A região fria que se torna quente: O fator Ártico nas relações entre a Rússia e o resto do Mundo

Fonte: Geopolitical Futures


No dia 24 de fevereiro de 2022 a Rússia invadiu a Ucrânia. Afastando este artigo da discussão central em volta do tema, aqui, Adriana Gomes procura analisar como a nova postura da Rússia poderá tirar proveito dos recentes acontecimentos pelos quais o Ártico está a passar.

Primeiro, temos de compreender o conjutura atual e a história do Ártico. Esta é a região mais a norte do globo, para além de zonas que no verão descobrem-se do gelo e da neve, existem as calotes polares, grandes glaciares que em tempos mantinham grande parte do Oceano Ártico impossível de navegar. O Círculo Polar Ártico abrange o Polo Norte e o Oceano Ártico. Esta região não é uma nação ou país soberano, no entanto, também não existe nenhum país com exclusividade da região. É, sem dúvida, uma região rica em recursos como jazidas de petróleo, gás natural e outros. Existem oito nações que circundam territórios do Polo Norte e que em 1996 estabeleceram o Conselho do Ártico, são eles: Rússia, Canada, Estados Unidos da América,Islândia, Suécia, Finlândia e Dinamarca.

O que outrora era uma região sempre gelada, mesmo nos mais quentes meses de verão, torna-se agora uma zona em que a passagem marítima será, pelo menos durante todo o verão, possível. Este aparente simples fator proporcionado pelo desgelo e aquecimento contínuo desta região levanta problemas de uma maior dimensão. Pensa-se que 15% das reservas de petróleo do planeta e 30% das reservas de gás natural não exploradas estejam no Ártico. O degelo permitirá não só novas e cobiçadas rotas de comércio marítimo como também permitirá que estas reservas sejam exploradas. No entanto, quem tem o direito de as explorar? Tal como a Antártida, o Ártico não é um país soberano e nenhuma nação atual tem nele qualquer poder deliberativo.
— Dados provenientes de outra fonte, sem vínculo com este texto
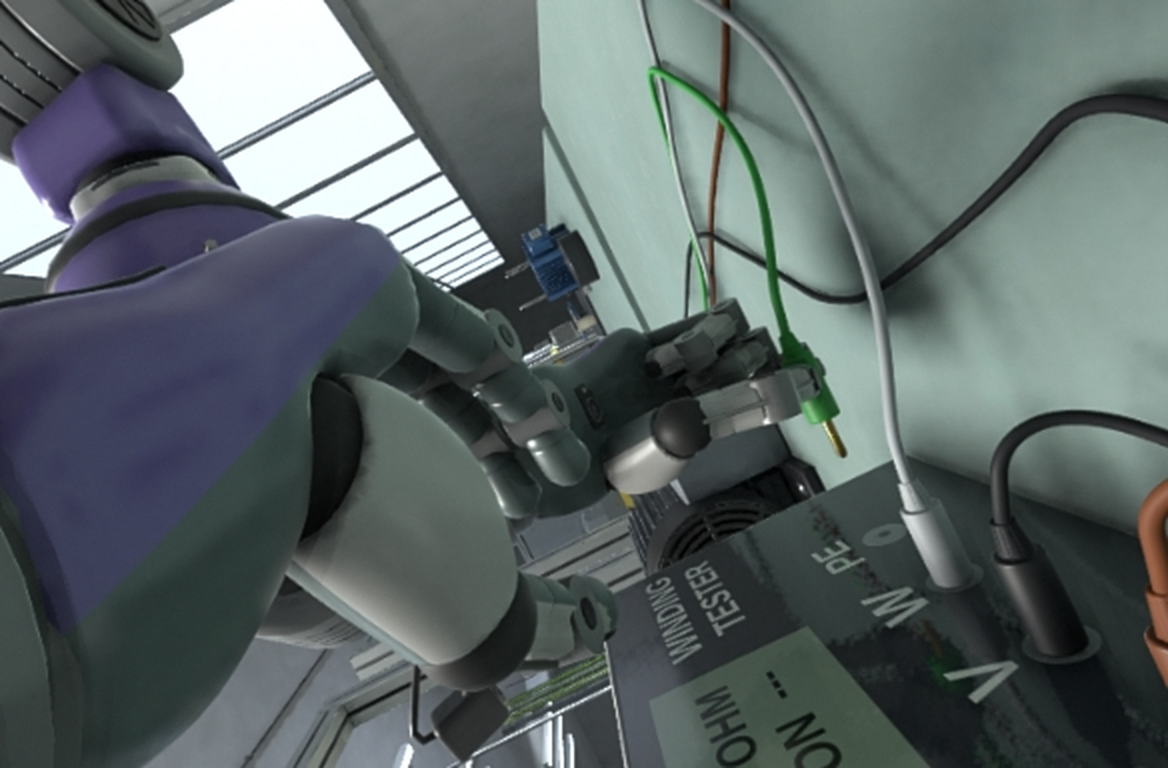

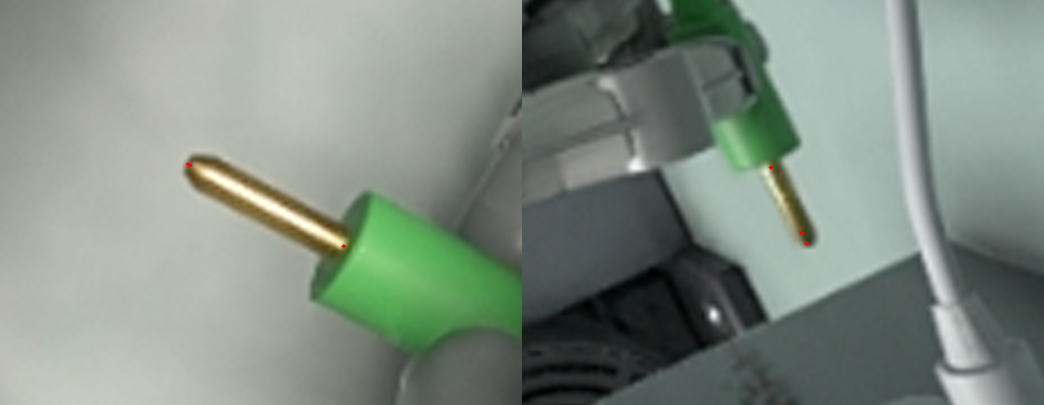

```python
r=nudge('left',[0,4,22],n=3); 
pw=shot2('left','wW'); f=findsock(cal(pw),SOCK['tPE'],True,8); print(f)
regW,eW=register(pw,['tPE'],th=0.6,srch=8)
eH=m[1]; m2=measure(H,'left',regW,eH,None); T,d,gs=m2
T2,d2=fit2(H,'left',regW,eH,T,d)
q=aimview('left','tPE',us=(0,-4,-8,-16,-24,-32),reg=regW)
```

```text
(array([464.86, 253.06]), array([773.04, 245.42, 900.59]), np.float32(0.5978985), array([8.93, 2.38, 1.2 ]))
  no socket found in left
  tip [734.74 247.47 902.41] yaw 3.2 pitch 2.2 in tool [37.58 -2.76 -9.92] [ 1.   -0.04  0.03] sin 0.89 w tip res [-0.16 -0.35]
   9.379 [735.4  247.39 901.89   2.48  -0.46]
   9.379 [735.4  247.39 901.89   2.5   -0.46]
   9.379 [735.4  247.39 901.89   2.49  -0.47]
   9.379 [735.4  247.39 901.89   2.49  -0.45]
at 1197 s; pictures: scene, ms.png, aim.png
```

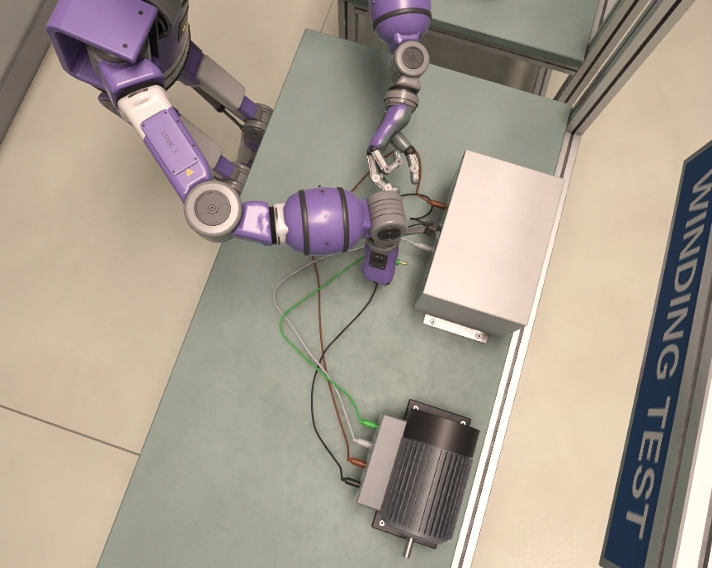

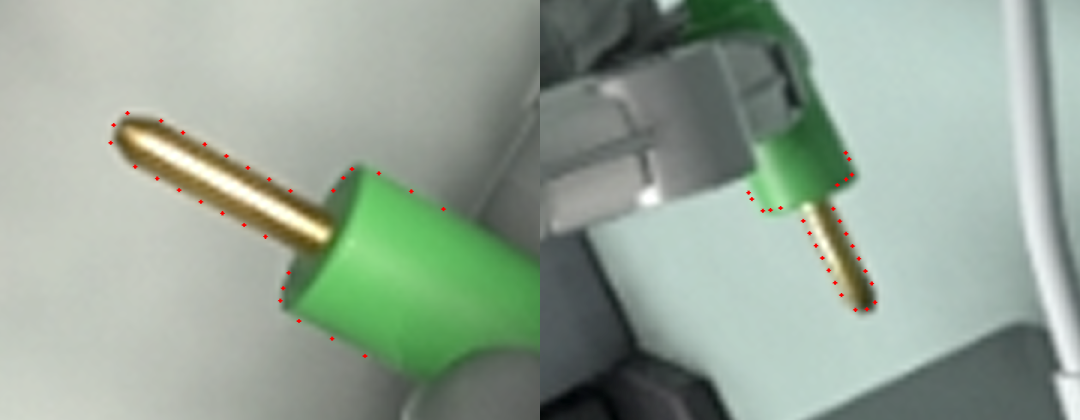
O Conselho do Ártico não passa de um exercício de diplomacia, já posto em causa pela China que ameaçava que o papel de observador neste Conselho não seria suficiente e procedeu à compra de portos e aeroportos de território dentro do Círculo Polar Ártico.

A Rússia foi a nação que mais investiu militarmente no Ártico e perante esta ação países como o Canada e os EUA começaram a aumentar as patrulhas nesta região.

Mas que ligação poderão ter estes acontecimentos com a recente invasão à Ucrânia? Se recuarmos no tempo, antes da Rússia invadir a Ucrânia começou por invadir a Crimeia, e militarizar as zonas em redor da Ucrânia. Entrando para a vertente das suposições, a realidade é que se a Rússia partir para relações diplomáticas baseadas no hardpower as conversações no Ártico também não resultarão.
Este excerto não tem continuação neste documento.